1915 yılı Ocak ayında Sofya'da görev yapan Mustafa Kemal, Avrupa'yı kasıp kavuran Birinci Dünya Savaşı'nın gelişmelerini yakından takip etmektedir. Osmanlı'nın İttifak Devletleri saflarında savaşa dahil olmasıyla birlikte, cephede aktif bir rol alma arzusu da gün geçtikçe güçlenir. Atatürk’ün ısrarcı tavırları sonucunda Tekirdağ'da kurulacak 19. Tümen Komutanlığı'na atanması gerçekleşir. Gelibolu'da 5. Ordu'nun başına Alman General Liman von Sanders getirilmiştir. Sanders, olası bir düşman taarruzuna karşı tedbirli davranarak birlikleri üç gruba ayırır. Mustafa Kemal'in komutasındaki kuvvetler de ordu ihtiyatına dâhil edilir ve 18 Nisan 1915'te Bigalı köyüne doğru yola koyulurlar. 25 Nisan 1915'te beklenen çıkarma gerçekleşir ve Gazi Mustafa Kemal birliklerini Conkbayırı'na sevk eder. Atatürk'ün liderliğindeki Türk askerleri, İngiliz kuvvetlerine karşı amansız bir direniş göstererek onları geri çekilmeye zorlar. Bu tarihi zafer, sadece bir muharebe değil, aynı zamanda Türk milletinin azim ve kararlılığının da bir sembolü haline gelmiştir. Bu üstün başarı Mustafa Kemal’in 1 Haziran 1915'te Albaylığa terfi etmesine de vesile olmuştur.
Mirliva rütbesi ferik ve miralay rütbeleri arasında yer almaktadır. Mirliva, günümüzdeki tuğgeneral rütbesine karşılık gelmektedir.

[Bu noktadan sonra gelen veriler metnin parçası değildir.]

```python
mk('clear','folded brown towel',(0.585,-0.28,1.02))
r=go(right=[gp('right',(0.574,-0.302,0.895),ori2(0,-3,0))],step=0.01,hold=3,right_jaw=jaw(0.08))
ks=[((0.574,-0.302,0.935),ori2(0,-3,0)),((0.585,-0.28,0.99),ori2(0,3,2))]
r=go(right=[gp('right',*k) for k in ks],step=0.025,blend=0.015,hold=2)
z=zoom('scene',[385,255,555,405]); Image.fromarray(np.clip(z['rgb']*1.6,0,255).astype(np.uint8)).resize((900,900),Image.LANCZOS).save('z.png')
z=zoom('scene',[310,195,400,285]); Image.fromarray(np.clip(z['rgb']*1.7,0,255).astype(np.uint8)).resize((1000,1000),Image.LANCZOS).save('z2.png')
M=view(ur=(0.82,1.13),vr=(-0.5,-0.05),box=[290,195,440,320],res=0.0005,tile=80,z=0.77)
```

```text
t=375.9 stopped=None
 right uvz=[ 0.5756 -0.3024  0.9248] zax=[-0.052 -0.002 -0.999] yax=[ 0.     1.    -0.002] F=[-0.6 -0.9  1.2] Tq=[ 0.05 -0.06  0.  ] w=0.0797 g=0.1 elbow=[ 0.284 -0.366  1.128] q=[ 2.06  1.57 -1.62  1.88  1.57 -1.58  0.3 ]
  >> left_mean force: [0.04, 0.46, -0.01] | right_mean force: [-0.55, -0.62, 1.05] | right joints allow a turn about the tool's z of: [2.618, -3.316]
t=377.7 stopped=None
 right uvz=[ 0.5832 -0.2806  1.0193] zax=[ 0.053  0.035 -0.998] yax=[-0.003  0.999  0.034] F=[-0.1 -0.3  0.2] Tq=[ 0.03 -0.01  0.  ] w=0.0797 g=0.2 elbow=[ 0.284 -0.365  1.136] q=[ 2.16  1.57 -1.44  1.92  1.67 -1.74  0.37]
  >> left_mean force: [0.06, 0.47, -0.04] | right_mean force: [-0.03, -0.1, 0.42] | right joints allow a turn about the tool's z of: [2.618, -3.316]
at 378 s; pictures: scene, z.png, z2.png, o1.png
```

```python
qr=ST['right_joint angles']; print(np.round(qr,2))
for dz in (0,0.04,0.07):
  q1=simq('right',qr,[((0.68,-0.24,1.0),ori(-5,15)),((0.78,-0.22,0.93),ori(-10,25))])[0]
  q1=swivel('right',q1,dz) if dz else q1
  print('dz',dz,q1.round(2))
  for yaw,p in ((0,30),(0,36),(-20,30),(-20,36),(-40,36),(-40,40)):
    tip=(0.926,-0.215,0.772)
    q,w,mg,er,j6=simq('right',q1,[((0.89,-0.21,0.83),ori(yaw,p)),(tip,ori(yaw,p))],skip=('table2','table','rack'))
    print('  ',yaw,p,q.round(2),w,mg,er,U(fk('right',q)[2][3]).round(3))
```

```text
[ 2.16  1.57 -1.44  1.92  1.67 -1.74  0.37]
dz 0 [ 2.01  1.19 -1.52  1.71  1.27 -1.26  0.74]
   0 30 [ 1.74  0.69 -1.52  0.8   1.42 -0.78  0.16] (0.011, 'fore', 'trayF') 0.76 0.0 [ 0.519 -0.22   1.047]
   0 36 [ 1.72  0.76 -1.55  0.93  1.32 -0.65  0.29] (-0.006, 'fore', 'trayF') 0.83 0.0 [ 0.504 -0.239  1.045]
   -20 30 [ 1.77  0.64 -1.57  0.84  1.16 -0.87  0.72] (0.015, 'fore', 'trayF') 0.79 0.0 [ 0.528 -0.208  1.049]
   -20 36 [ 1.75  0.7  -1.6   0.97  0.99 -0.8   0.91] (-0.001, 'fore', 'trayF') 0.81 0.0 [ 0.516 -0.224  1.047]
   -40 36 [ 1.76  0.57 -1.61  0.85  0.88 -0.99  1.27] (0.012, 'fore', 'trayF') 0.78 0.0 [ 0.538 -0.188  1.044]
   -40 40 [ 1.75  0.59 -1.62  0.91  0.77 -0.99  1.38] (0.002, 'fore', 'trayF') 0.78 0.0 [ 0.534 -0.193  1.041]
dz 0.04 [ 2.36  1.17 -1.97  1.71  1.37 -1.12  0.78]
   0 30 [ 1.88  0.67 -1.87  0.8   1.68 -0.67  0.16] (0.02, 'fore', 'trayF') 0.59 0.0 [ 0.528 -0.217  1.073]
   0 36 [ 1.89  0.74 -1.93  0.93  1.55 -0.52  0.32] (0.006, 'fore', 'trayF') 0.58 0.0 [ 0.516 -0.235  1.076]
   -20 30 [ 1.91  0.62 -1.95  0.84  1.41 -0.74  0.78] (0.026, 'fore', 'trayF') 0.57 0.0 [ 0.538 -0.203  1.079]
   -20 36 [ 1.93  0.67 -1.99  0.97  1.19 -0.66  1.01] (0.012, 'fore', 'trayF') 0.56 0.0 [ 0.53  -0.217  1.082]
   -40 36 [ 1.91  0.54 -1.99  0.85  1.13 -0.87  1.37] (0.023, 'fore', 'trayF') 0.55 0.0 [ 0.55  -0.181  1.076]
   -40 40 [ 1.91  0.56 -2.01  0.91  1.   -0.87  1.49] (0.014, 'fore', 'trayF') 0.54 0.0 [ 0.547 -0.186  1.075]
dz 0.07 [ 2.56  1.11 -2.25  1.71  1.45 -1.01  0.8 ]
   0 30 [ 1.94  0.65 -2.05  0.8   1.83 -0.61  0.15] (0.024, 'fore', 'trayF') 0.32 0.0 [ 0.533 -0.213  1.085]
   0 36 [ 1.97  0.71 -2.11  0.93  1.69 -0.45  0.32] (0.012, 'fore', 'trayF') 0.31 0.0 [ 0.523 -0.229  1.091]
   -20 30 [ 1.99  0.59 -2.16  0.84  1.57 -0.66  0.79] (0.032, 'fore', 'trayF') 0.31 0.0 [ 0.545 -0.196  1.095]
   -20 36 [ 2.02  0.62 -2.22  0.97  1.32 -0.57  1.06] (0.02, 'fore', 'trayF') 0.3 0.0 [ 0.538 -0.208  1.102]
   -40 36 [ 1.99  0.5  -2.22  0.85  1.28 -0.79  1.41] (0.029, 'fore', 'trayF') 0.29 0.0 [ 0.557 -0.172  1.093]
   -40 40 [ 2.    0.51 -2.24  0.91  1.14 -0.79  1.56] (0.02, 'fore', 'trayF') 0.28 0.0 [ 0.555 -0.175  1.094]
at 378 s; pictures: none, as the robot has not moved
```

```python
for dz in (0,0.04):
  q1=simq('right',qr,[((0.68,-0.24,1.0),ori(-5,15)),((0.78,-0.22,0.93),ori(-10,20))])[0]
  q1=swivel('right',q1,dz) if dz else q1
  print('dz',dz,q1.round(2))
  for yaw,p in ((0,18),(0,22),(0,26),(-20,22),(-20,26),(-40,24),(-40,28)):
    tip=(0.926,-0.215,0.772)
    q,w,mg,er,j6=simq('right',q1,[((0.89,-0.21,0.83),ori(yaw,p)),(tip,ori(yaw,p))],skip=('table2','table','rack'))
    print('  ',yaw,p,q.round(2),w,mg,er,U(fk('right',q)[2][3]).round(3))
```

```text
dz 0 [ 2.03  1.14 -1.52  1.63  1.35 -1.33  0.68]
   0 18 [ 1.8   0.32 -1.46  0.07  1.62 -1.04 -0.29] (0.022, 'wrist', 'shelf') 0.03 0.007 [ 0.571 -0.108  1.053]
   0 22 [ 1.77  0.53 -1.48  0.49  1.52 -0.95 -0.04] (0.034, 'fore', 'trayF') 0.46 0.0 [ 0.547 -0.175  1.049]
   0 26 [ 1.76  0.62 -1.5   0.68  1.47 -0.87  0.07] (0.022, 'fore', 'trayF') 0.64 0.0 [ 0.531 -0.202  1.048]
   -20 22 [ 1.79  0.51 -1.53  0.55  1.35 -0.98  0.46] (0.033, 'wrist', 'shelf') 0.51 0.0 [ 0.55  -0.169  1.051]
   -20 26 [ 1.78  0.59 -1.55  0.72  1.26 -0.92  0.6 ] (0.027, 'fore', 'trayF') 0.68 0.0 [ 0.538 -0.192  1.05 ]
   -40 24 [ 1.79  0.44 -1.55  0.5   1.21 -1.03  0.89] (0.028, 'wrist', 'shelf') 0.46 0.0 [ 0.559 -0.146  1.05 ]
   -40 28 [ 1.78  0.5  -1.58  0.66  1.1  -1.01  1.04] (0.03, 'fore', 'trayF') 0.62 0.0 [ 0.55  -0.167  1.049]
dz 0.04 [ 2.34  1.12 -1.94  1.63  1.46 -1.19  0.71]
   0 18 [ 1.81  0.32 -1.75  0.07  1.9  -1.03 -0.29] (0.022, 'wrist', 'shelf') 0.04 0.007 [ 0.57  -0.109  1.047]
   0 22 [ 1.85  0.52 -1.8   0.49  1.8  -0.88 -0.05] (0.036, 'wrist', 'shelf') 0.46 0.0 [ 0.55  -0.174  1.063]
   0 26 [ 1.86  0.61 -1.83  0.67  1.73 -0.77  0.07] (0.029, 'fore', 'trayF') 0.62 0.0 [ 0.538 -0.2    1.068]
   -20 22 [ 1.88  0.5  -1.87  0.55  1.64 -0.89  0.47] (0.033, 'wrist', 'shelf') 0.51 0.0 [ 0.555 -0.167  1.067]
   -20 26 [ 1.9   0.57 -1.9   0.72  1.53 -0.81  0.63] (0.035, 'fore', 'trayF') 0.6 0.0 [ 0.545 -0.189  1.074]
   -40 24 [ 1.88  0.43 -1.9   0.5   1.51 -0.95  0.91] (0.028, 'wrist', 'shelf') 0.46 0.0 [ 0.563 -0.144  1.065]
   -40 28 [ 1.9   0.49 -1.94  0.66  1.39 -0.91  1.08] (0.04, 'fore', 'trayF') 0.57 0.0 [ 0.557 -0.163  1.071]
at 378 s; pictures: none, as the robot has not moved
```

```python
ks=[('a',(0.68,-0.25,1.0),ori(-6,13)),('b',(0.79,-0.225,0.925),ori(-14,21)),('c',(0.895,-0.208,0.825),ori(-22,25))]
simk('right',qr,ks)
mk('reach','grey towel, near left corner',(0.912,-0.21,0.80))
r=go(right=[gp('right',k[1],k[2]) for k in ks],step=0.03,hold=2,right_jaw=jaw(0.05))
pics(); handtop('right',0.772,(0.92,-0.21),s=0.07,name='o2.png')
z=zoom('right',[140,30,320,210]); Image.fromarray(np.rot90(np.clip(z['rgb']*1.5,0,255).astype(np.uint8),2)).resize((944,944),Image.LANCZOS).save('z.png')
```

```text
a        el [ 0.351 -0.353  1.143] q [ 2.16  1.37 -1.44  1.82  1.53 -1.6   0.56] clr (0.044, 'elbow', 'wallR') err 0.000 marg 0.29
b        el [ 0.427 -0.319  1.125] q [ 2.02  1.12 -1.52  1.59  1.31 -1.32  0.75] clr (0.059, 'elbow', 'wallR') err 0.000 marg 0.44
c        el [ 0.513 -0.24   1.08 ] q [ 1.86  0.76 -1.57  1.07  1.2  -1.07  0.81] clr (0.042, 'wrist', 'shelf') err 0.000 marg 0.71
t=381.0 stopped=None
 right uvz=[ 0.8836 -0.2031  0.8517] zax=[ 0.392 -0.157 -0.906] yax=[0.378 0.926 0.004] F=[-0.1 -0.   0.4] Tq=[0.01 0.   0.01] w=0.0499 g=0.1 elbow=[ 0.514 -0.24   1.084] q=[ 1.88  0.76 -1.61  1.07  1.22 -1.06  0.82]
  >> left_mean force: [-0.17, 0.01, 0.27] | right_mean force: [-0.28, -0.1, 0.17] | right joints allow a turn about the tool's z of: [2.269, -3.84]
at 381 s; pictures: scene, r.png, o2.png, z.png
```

Bu rütbe klasik zamanlardaki “Sancak Beyi” ve “Emir” rütbesine karşılık gelmektedir. Mirliva rütbesine ulaşan subaylar “Paşa” unvanına da sahip olmaktadır. Mirliva kelimesi mir ve liva kelimelerinin birleşimi ile oluşturulmuştur. Bu rütbedeki subaylar günümüzde tugay veya tümene karşılık gelen askeri birimleri yönetmekle görevlendirilmiştir. Mirliva rütbesi, 26 Kasım 1934 tarihli 2590 sayılı Lâkap ve Unvanların Kaldırılması Hakkındaki Kanun'un üçüncü maddesi gereğince iptal edilmiştir.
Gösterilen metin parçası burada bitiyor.